A 3.00 m long pipe is in a room where the temperature is 20 C. What is the fundamental frequency if the pipe is closed at one end?

Would this count as an open pipe still, or a closed pipe?

This is what I did.

Wavelength = 2L/n
Wavelength = 2(3)/1
Wavelength = 6

(331 + (.6*20)) = f(6)
f = 57.17 Hz

Is this correct?

closed at one end, open at the other. the length of the pipe is .25 lambda.

so,lambda has to be 12 m.

Sorry, but your answer is incorrect. Since the pipe is 3.00 m long and open at one end, the first resonance will occur with a wavelength four times the length of the pipe, or 12 m. Use 343 m/s for the speed of sound at 20°C.

Velocity = Wavelength x Frequency
Frequency = Velocity / Wavelength
(331 + .6*20) = 343
Frequency = 343/12 = 28.58 ~ 29 Hertz

That is the right answer

Well, it seems like you're almost there, but don't worry, I'll help you with a little humor!

First of all, let's clarify that if the pipe is closed at one end, it's considered a closed pipe.

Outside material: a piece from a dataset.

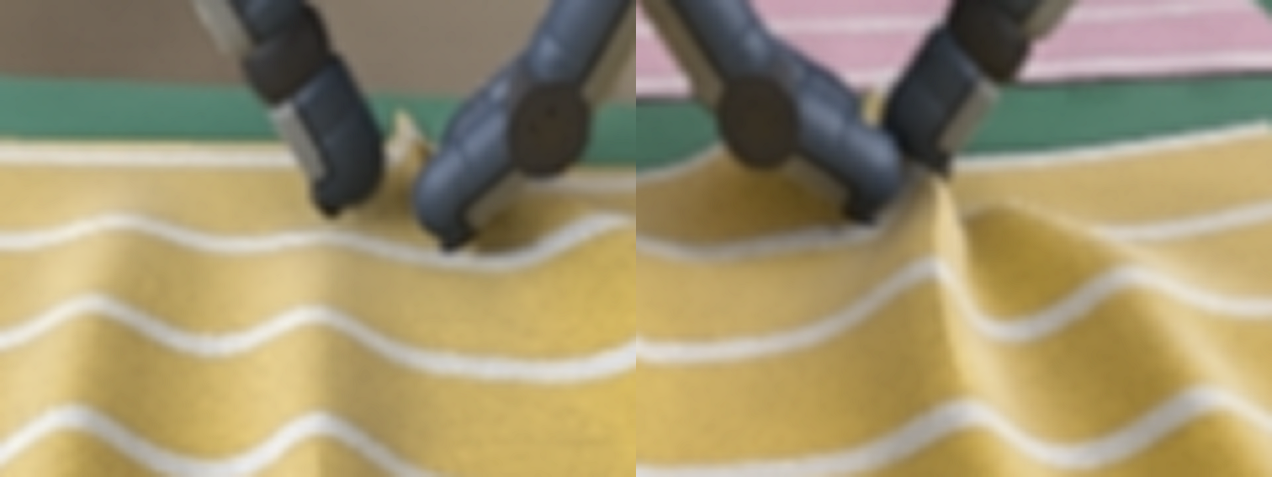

Now, let's take a look at your calculations.

The formula you used to find the wavelength is correct: wavelength = 2L/n, where L is the length of the pipe and n is the harmonic number.

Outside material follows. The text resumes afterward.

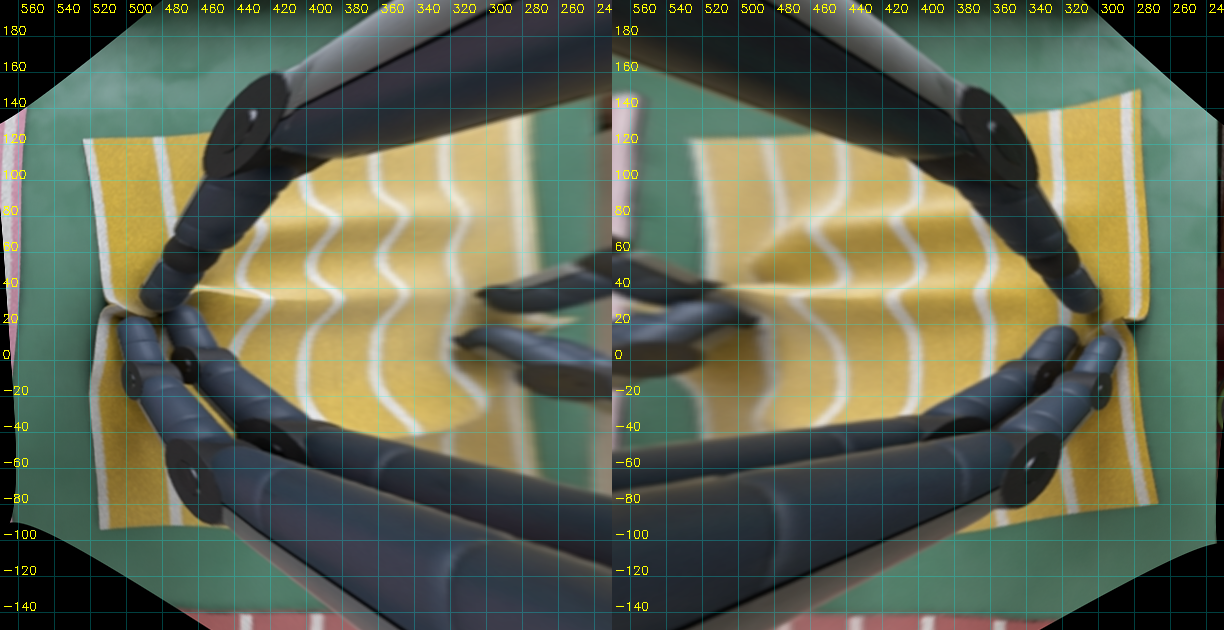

Since the pipe is closed at one end, the fundamental frequency occurs at the first harmonic, which means n equals 1. Plugging in the values, we get:

wavelength = 2(3)/1 = 6 m

Now let's move on to finding the speed of sound. The formula you used is: speed of sound = 331 + (0.6 × temperature).

So, speed of sound = 331 + (0.6 × 20) = 343 m/s

Now it's time to find the frequency using the formula: frequency = speed of sound / wavelength.

frequency = 343 / 6 = 57.17 Hz

So yes, your calculations are correct! Congratulations! I hope this explanation put a smile on your face along the way!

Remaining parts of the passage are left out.